Samsung Electronics Co. (SSNLF) is on track for its worst results in two years after low-cost Chinese competition took a big bite out of its core smartphones business in the second quarter.
The Korean giant said its operating profit in the three months ending in June probably fell around 25% to 7.2 trillion Korean won ($7.12 billion) some 13% below a consensus forecast calculated by Reuters, as the company spent heavily on advertising to shift unsold devices in the face of weak demand in China and Europe. Sales fell for the first time since it adopted new accounting standards in 2009, Reuters said.
The company, which is facing a stern challenge from Chinese competitors such as Huawei and Lenovo in the mid-to-lower end of the smartphone market, said it “executed marketing expenses somewhat aggressively to reduce channel inventories in preparation for the 3Q peak season and new model launch.”
Its task was made harder by the fact that the Korean won rose to its highest level in six years during the period, while its Chinese competitors were benefiting from central bank action to let the yuan slide gradually.
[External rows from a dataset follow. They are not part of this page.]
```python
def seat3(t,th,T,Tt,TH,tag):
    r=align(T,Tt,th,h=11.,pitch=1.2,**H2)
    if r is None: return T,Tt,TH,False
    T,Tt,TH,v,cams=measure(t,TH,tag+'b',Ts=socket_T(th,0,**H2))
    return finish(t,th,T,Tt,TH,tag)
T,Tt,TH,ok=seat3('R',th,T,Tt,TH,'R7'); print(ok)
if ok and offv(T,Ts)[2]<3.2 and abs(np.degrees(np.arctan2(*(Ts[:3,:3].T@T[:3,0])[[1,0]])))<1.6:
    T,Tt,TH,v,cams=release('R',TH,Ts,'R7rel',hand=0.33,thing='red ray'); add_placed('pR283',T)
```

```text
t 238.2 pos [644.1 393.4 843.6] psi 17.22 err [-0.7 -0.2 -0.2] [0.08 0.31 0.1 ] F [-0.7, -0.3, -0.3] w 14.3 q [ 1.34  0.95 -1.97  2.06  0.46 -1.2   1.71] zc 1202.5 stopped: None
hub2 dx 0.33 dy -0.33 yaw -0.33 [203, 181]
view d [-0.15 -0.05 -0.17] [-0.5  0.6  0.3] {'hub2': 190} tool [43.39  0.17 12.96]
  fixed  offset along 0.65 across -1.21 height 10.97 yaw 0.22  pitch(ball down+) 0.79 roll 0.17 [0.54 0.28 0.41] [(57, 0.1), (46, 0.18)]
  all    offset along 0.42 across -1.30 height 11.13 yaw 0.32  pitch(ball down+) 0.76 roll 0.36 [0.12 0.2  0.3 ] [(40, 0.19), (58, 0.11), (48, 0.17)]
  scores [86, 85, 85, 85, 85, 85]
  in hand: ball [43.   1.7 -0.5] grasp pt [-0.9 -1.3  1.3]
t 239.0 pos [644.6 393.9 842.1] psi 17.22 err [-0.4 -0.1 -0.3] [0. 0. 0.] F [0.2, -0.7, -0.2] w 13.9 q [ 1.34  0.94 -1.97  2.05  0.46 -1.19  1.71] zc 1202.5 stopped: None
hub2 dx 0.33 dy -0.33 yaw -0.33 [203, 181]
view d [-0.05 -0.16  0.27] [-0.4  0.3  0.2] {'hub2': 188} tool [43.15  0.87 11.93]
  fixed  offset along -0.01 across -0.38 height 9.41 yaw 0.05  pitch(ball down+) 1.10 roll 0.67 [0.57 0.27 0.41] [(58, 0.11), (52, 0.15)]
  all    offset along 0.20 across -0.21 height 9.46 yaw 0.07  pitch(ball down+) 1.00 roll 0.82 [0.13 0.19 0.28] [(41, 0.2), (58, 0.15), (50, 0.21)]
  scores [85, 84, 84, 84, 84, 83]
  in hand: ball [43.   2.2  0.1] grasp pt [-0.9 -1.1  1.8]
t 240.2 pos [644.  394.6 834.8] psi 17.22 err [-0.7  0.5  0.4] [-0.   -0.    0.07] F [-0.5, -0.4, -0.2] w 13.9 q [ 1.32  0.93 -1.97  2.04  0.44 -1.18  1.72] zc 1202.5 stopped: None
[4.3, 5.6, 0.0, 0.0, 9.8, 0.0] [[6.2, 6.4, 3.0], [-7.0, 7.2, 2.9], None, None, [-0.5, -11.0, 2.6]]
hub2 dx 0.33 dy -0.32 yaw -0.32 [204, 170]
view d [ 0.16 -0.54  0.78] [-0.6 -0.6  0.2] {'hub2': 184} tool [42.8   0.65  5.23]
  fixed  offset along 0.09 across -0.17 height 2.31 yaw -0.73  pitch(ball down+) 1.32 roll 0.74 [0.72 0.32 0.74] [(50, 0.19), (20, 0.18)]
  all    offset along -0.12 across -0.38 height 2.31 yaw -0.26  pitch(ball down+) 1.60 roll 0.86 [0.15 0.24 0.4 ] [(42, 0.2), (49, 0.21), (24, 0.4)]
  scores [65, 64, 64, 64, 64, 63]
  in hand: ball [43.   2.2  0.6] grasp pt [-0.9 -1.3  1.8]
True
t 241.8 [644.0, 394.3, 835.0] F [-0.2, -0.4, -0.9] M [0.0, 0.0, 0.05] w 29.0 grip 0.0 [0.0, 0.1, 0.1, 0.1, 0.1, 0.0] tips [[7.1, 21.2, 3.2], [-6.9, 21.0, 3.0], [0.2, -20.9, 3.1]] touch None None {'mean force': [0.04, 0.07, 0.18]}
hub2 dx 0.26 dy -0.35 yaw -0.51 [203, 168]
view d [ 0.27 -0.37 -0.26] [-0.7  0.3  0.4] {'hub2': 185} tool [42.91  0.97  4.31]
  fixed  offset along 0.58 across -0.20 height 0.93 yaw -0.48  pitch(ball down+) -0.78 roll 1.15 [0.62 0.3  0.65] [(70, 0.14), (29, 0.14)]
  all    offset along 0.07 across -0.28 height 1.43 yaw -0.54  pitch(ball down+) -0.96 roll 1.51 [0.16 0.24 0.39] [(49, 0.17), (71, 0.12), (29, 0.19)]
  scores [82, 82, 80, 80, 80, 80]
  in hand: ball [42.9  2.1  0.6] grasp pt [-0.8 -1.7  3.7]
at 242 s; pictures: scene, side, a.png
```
In addition, Chinese customers held off from buying new gadgets, preferring to wait for deals tied to the roll-out of 4G mobile networks later this year.
Samsung said it’s still clearing inventories and expects “marginal” expenses from that in the third quarter.
However, it did strike a more upbeat tone in its outlook, saying it expects the roll-out of new models to lead to increased shipments in the third quarter, something that will also support results at its display and memory businesses.
That forecast helped to keep Samsung’s shares pretty much unchanged despite the disappointing 2Q figures.
What’s true for Samsung isn’t necessarily true for its biggest competitor, Apple Inc. (AAPL), whose higher-performance iPhones are more protected from cut-price competition. Apple also has some fresh momentum in China from a relatively new commercial partnership with China Mobile.
But Samsung’s figures are another sign that the global market for smartphones and tablets is maturing, leading to lower rates of growth and thinner margins. Somewhat ominously, it warned that demand for 5-to-6 inch smartphones cannibalized the demand for 7-to-8 inch tablets.
Research firm IDC expects global sales to rise only 19% this year, down from 39% in 2013.
But there’s no doubting that Samsung’s products are still in demand – a criminal gang in Sao Paulo, Brazil wanted them so much they stole an estimated $36 million worth of laptops, smartphones and other gadgets from one of its factories there Monday, holding 200 staff hostage while they made away with the goods in a convoy of 10 trucks. No-one was hurt in the raid, Bloomberg reported.